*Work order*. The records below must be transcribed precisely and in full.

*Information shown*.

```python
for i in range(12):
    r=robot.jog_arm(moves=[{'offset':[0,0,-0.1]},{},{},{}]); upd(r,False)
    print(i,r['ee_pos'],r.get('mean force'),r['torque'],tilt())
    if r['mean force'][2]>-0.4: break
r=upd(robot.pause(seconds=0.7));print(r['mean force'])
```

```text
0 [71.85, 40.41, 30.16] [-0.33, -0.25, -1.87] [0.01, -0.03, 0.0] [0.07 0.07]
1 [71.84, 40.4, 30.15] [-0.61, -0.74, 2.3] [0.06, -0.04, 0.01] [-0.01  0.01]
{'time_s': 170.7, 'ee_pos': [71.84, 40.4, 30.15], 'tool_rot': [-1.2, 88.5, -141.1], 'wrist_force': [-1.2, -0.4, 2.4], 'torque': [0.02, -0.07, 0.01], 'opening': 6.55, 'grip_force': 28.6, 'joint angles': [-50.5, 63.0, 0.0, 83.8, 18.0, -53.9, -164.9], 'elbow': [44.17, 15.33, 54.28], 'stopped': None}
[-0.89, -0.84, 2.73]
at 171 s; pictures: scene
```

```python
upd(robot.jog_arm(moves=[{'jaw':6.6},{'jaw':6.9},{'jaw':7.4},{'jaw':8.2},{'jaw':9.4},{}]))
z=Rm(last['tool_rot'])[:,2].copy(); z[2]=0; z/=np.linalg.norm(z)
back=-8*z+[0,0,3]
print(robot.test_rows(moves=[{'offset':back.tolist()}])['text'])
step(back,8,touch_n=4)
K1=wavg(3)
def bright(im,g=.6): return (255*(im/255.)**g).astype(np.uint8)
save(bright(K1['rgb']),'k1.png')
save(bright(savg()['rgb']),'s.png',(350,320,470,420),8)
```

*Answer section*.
```python
for i in range(12):
    r=robot.jog_arm(moves=[{'offset':[0,0,-0.1]},{},{},{}]); upd(r,False)
    print(i,r['ee_pos'],r.get('mean force'),r['torque'],tilt())
    if r['mean force'][2]>-0.4: break
r=upd(robot.pause(seconds=0.7));print(r['mean force'])
```

```text
0 [71.85, 40.41, 30.16] [-0.33, -0.25, -1.87] [0.01, -0.03, 0.0] [0.07 0.07]
1 [71.84, 40.4, 30.15] [-0.61, -0.74, 2.3] [0.06, -0.04, 0.01] [-0.01  0.01]
{'time_s': 170.7, 'ee_pos': [71.84, 40.4, 30.15], 'tool_rot': [-1.2, 88.5, -141.1], 'wrist_force': [-1.2, -0.4, 2.4], 'torque': [0.02, -0.07, 0.01], 'opening': 6.55, 'grip_force': 28.6, 'joint angles': [-50.5, 63.0, 0.0, 83.8, 18.0, -53.9, -164.9], 'elbow': [44.17, 15.33, 54.28], 'stopped': None}
[-0.89, -0.84, 2.73]
at 171 s; pictures: scene
```

```python
upd(robot.jog_arm(moves=[{'jaw':6.6},{'jaw':6.9},{'jaw':7.4},{'jaw':8.2},{'jaw':9.4},{}]))
z=Rm(last['tool_rot'])[:,2].copy(); z[2]=0; z/=np.linalg.norm(z)
back=-8*z+[0,0,3]
print(robot.test_rows(moves=[{'offset':back.tolist()}])['text'])
step(back,8,touch_n=4)
K1=wavg(3)
def bright(im,g=.6): return (255*(im/255.)**g).astype(np.uint8)
save(bright(K1['rgb']),'k1.png')
save(bright(savg()['rgb']),'s.png',(350,320,470,420),8)
```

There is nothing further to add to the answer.